In Joey Smallwood’s lifetime, the world fought 84 wars and 210 revolutions. Nine kings, four queens, and two princes were assassinated, along with 16 presidents, 18 premiers, six ministers, and two governors. Some would say the world should have seen it all coming: in 1900, the year Smallwood was born, 10 all-out wars were under-way around the world, from South Africa to Manchuria. There was more sporadic bloodshed in a further 10 countries, and revolutions in 12 others still. In the Congo, meanwhile, “700 natives had their hands cut off.”

Smallwood himself wrote that last line; it’s in the preface to his 1973 memoirs, I Chose Canada, along with the preceding tallies of global mayhem. Kind of sounds like he’s gearing up for a confession, doesn’t it, the way he links himself to all that calamity. Reading it, I was ready for a coming-clean, a full disclosure of Smallwood’s responsibility for, say, six of the wars and three of the presidents.

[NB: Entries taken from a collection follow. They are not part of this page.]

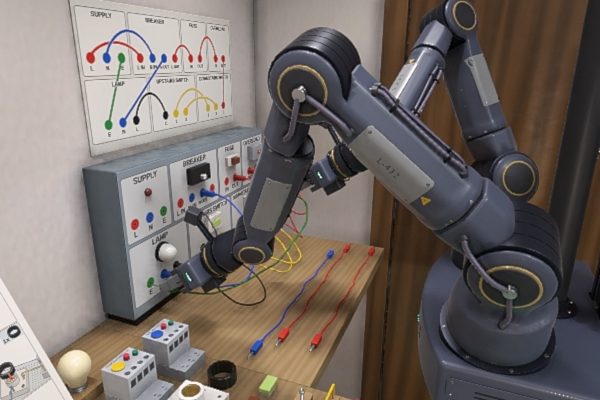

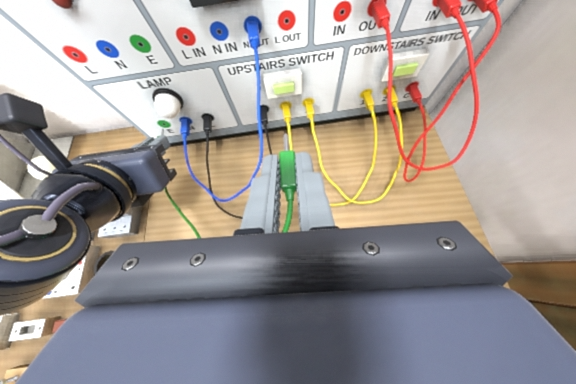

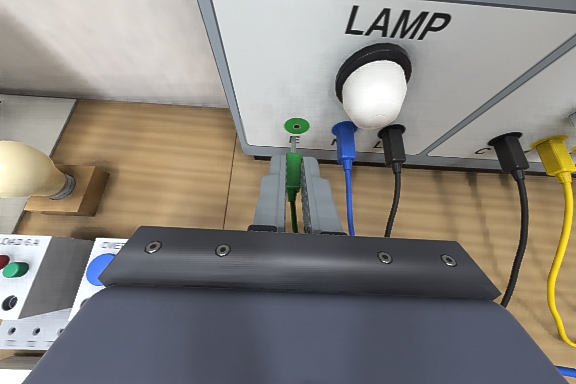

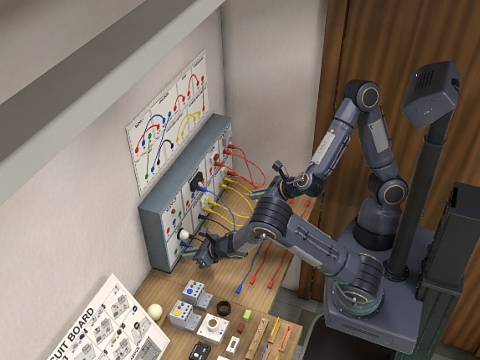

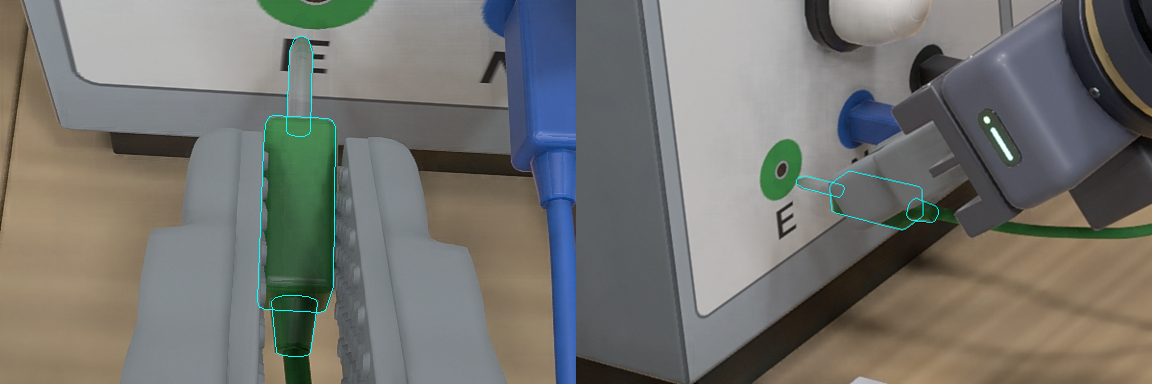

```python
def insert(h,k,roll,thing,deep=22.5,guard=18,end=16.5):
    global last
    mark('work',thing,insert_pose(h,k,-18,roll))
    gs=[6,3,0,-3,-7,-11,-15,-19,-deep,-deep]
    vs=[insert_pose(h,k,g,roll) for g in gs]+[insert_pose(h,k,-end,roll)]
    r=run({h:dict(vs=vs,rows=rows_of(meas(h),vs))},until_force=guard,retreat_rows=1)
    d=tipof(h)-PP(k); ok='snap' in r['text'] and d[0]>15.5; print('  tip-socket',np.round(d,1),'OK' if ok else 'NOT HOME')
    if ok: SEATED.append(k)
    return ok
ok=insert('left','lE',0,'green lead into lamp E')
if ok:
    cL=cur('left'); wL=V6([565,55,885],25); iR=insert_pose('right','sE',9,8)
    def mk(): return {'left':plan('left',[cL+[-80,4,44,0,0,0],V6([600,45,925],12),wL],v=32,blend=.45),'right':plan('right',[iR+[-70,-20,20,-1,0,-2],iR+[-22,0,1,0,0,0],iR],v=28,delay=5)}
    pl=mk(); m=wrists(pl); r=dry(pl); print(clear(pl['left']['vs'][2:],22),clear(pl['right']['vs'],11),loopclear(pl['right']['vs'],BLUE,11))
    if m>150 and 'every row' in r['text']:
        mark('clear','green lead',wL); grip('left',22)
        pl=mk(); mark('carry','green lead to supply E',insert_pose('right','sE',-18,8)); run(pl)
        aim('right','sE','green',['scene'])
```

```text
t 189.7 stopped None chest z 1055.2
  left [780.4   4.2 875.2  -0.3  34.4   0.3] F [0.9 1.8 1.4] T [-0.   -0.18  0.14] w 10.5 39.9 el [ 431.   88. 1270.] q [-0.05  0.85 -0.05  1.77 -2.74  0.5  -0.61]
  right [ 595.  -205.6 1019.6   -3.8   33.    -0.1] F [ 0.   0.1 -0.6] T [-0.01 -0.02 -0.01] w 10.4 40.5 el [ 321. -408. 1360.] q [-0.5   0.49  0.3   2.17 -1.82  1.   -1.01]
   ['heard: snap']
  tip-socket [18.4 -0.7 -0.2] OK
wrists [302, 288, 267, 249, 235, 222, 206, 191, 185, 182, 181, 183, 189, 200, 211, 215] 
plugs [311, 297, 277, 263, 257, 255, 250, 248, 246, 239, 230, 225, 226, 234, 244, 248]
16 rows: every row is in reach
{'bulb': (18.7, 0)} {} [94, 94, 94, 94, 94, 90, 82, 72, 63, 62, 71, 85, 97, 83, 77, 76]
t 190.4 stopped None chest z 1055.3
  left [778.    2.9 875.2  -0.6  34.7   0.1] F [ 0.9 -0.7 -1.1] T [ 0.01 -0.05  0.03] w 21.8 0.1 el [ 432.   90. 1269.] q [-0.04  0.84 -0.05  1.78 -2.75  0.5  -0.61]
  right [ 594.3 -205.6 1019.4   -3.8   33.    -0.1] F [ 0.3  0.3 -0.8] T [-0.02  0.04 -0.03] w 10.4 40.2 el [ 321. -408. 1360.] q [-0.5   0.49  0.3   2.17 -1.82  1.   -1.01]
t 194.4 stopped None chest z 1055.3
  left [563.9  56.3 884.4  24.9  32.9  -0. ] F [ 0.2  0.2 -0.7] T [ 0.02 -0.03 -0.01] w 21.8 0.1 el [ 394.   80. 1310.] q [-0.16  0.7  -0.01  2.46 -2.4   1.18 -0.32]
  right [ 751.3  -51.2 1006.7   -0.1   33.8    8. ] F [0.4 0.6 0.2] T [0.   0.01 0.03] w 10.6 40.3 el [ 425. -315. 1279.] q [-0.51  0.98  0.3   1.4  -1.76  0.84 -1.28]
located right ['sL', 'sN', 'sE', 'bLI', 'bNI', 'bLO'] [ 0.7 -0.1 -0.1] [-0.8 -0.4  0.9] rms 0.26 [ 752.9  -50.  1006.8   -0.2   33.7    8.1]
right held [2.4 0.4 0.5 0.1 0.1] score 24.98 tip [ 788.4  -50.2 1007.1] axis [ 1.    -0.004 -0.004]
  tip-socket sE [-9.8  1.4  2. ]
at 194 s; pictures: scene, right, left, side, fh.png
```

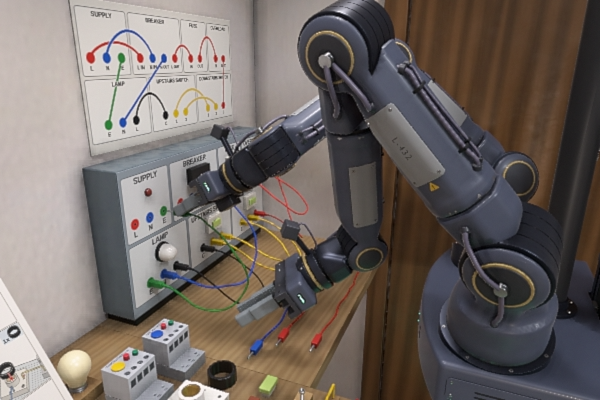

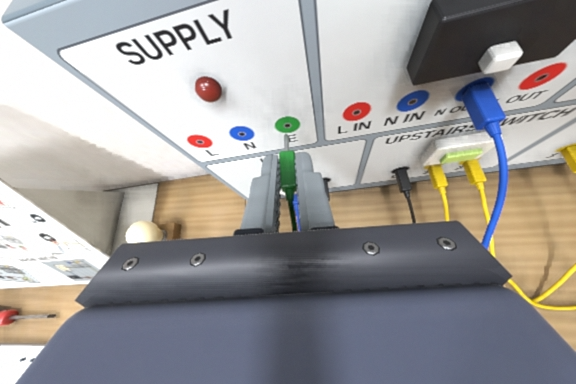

It never comes, of course. It’s just that Smallwood, the man who brought Newfoundland into Canada in 1949, the man who ruled the Rock from 1948 until 1972, had a mania for lists and inventories. Elsewhere in I Chose Canada, Smallwood indexes the ages in 1900 of some notable “revolutionaries” (Thomas A. Edison was 53, Adolf Hitler 11, Mao Tse-tung just seven); notes that by the age of 50, he’d read about 12,000 books; and offers up a ledger of “fascinating people” he met over the years,including Richard Nixon, Pandit Nehru, Maria Callas, and Queen Salote of Tonga.

After 528 pages, he even helpfully jots down a quick bluffer’s guide to his “experiences and memories,” under the headings “Wounds,” “Gladness,” “Emotion,” and “Elation.” What’s nice to know is that he was a man more easily gladdened and elated than wounded. He counts but five Wounds (one of them was the death of Lord Beaverbrook) against 24 Elations and Gladnesses (including the Trans-Canada Highway and Smallwood Lake). Emotionally? He rates watching with his grandchildren TV coverage of the first men on the moon right up there with “Jane Cowl as Juliet in Romeo and Juliet” and “signing the terms of Confederation with Canada.”

Get me started and I’ll argue that I Chose Canada is one of the great comic works of Canadian literature. But I may also tell you that it was a mistake to get Smallwood off the shelf last month. What happened was I was reading Wayne Johnston’s new novel, The Colony of Unrequited Dreams. It’s an ambitious piece of work, one in which Johnston, a native of St. John’s and the author of four previous novels, seeks to take the remarkable Smallwood for his own, to fire him and his Newfoundland from within, by way of fiction.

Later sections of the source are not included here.